傅昭寧看著手裡的鎖,看著那個寧字,腦子裡嗡嗡的。
為什麼她覺得這寧字跟她父親的字跡有點像?
傅家也有一些傅少爺留下的東西,詩作,刻的印章什麼的,她曾經看見過,這寧字,真的像。
「然後呢?」
司徒白打量了一下她的神色,說了下去,「當時對方身無分文,但藥材卻求得急,他說已經求遍了所有藥鋪醫館,不是沒有那些葯,就是不願意賒給他。本來我們葯館的掌櫃也要趕走他的,我正好去巡鋪,遇上了。」
「男人?」
「對,一個清瘦的,鬍子遮了面容的男子。他看到了我,拿出了這個鎖,說我會有機會上京城巡鋪,到時候拿這個鎖到京城傅家,可以討回葯錢。」
噗。
傅昭寧是萬萬沒有想到這個鎖還有這層意思!
這是來討債的嗎?
她是不是誤會了司徒白?表錯情了?人家不是對她有什麼企圖,而是來討債?
「所以,你查清楚了,就是我家?」
司徒白苦笑一下。
「這鎖裡有個寧字,京城,傅家,我這些日子打聽了一圈,確實隻有你家符合。」
本來,他確實是想著順道來討了這筆葯錢的。
隻是,沒有想到會遇上這樣的傅家小姐,現在他已經不想討債了,畢竟如果討清了債,他跟她之間就可能沒有任何可以牽絆的事。

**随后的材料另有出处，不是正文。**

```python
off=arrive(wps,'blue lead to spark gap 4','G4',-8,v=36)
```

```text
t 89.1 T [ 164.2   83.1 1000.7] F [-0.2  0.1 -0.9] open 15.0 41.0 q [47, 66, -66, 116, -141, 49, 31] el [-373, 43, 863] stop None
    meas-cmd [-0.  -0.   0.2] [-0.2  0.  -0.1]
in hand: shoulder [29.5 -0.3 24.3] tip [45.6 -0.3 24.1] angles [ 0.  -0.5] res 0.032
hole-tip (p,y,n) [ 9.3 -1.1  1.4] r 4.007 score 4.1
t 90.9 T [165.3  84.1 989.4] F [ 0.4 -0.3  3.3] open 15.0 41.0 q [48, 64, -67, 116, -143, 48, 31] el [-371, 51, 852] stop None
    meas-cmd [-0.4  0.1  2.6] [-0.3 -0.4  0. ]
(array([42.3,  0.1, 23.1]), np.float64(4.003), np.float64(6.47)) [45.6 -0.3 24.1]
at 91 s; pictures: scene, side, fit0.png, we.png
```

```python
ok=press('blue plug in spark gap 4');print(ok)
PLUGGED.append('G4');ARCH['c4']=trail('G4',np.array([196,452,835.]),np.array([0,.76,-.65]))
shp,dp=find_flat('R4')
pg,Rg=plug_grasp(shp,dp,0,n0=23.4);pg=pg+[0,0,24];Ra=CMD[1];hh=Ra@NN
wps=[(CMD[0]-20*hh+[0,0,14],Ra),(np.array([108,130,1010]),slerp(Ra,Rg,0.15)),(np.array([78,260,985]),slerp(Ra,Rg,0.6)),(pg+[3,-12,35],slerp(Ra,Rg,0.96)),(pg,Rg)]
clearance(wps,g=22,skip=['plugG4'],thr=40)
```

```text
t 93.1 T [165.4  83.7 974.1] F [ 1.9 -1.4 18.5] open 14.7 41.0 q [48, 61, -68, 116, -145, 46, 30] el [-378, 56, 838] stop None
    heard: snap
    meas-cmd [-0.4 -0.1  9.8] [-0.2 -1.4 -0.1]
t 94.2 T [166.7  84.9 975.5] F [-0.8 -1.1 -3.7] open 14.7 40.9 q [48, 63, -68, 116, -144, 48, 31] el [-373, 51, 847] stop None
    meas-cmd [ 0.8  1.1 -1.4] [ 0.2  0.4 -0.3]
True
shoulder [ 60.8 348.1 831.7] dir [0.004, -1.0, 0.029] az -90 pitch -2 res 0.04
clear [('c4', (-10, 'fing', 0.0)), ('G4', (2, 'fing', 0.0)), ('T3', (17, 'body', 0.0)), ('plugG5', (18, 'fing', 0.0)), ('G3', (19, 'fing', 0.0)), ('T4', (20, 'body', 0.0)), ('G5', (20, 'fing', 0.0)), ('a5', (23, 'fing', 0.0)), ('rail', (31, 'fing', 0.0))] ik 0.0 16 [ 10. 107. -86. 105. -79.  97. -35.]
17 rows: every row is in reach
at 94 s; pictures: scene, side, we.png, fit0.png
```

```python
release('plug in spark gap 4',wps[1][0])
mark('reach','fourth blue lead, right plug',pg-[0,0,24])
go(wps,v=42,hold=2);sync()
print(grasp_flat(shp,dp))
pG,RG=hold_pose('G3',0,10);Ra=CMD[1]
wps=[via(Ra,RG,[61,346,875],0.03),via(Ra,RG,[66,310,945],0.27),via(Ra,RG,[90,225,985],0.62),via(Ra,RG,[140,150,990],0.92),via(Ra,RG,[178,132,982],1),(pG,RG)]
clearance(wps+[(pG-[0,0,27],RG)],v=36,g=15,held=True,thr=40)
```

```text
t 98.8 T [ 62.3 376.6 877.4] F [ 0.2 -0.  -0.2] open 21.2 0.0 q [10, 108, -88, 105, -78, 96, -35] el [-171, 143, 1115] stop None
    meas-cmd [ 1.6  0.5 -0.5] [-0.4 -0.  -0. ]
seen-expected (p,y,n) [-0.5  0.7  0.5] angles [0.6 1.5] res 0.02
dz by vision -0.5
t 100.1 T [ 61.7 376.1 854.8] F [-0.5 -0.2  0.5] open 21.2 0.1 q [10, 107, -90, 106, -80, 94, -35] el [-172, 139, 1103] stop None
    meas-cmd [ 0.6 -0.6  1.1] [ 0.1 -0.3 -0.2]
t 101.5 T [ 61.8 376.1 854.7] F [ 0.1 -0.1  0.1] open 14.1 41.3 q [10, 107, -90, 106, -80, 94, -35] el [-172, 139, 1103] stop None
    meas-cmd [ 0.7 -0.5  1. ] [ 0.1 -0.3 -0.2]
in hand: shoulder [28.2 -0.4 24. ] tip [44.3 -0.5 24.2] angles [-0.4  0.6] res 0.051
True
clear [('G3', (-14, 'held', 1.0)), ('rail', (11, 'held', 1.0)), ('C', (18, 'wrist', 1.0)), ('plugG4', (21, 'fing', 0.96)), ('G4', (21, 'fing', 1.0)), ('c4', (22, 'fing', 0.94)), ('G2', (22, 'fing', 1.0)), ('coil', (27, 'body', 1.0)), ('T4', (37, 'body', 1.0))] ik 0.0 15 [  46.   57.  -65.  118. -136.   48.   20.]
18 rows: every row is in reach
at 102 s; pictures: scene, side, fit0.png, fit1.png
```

「他這本來是要給你兩周歲生辰時戴上的長命鎖,隻是來不及給。」
「是什麼時候的事?」傅昭寧問。
她心裡有好多句罵人的話不知道當不當講!
所以她那對父母,不僅留下了蕭瀾淵這麼個「仇人」,還給她和祖父留下了一筆債務?!